BT 201603 35 Investment.jpgA report by Morningstar INC showed that in 2015 American investors alone took a whopping 207.8 billion USD out of their mutual funds. So far this year the trend looks to be continuing strongly. In the last few months, as global equity and commodity prices have taken yet another hammering, there are signs that investors might finally be waking up and smelling the coffee. Data released yesterday by Thompson Reuters Lipper showed that investors around the globe pulled more than 60 billion USD from mutual funds in January alone. The majority of the cash was being taken out of European funds, which accounted for around 47 billion USD worth of withdrawals. According to Amin Rajan, chief executive of Create Research, the consultancy, said: "Investors have become ultra jittery about market contagion. They ran for the hills after the meltdown in Chinese markets at the start of 2016".


Right now it seems that they are terrified of not being able to get out quickly if there is further market volatility, but it might also be the case that some of them have simply lost faith in mutual fund managers and instead they are increasingly taking matters into their own hands. Sarah Krouse of the Wall Street Journal points out that "The shifts are the latest evidence of a sea change in the asset-management business in which investors are increasingly opting for products that track the market rather than relying on managers to pick winners". Ironically, she says, this is also happening at a time when money managers on the whole have been doing pretty well against the average returns of the financial markets.

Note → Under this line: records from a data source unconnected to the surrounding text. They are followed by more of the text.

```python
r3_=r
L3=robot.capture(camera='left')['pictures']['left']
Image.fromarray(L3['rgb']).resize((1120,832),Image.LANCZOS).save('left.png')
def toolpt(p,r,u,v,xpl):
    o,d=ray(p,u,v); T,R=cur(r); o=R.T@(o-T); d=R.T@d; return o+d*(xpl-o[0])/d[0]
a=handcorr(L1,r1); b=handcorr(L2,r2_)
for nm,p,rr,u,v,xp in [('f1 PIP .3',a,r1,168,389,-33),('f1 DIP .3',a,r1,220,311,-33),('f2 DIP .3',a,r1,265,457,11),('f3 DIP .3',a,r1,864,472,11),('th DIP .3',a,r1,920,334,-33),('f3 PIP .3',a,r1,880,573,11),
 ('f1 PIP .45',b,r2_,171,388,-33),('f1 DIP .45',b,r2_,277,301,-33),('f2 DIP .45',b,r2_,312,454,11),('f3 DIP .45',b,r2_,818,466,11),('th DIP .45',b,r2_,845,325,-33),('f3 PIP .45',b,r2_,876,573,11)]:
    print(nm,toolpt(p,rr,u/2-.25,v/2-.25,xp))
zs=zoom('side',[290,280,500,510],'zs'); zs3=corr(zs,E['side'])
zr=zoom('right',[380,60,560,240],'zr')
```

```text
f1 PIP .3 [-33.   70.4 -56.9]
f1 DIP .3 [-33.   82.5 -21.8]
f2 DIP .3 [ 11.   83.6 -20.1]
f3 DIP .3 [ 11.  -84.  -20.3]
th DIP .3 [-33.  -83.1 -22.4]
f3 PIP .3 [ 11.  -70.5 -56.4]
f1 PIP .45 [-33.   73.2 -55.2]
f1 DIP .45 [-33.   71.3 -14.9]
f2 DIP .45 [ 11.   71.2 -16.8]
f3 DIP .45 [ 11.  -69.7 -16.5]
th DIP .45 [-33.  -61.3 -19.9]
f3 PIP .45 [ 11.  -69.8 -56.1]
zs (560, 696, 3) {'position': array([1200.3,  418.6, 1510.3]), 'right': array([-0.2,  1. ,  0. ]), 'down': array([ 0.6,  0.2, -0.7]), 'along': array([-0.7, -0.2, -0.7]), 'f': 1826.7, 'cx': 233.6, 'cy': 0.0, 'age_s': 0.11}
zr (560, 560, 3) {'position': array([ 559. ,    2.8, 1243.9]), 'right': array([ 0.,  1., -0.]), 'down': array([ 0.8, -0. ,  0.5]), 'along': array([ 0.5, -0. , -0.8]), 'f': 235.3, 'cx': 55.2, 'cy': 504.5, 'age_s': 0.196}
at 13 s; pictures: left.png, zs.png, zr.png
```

It is hard to say what exactly is driving the current mass exodus from mutual funds. What isn't difficult to argue though is that investors are usually much better off in the long term if they take a more passive approach to investing. According to one study carried out in the United States, which looked at the performance of 355 investment funds from 1970 to 2005, after deducting the expenses only 9% of these money managers produced a return that was more than 2% higher than main benchmark indexes like the Dow Jones or the S&P 500. Obviously the employees at your stockbrokerage or your mutual fund manager would like you to ignore this cold hard reality, but it is simply a fact that individuals and institutional investors alike rarely do better in the long term than lazy, passive investors who put their cash into index funds.

BT 201603 32 Investment
The main reason why so many people shy away from this boring but highly effective methodology is that it requires a fundamental change of mind set towards investing. It requires people to ignore the hype about individual companies and all-knowing money managers being able to consistently beat the market on their behalf. In order to do that they need to break the habit of thinking about getting rich quickly by day trading and instead simply letting their money, the markets and compounding dividend yields do the work for them. As Warren Buffett, the greatest investor of all time explains: "the average individual investor who consistently saves over the course of their lifetime should just consistently buy low cost index funds and they will do very well over time". Moreover, he points out that "the last thing they should be doing is buying and selling stocks... they are simply not in that game and they should not be tricked into thinking that someone can tell them when to trade stocks".


As the old saying goes, good things come to those who wait. And when it comes to sensible long term investing, big money also comes to those who manage to keep their expenses down. The best way to do that of course is to avoid paying hefty annual charges on mutual funds and instead opt for some of the very low cost ETFs and index funds. That way we can get much more bang for our buck and far fewer headaches when the proverbial hits the fan from time to time.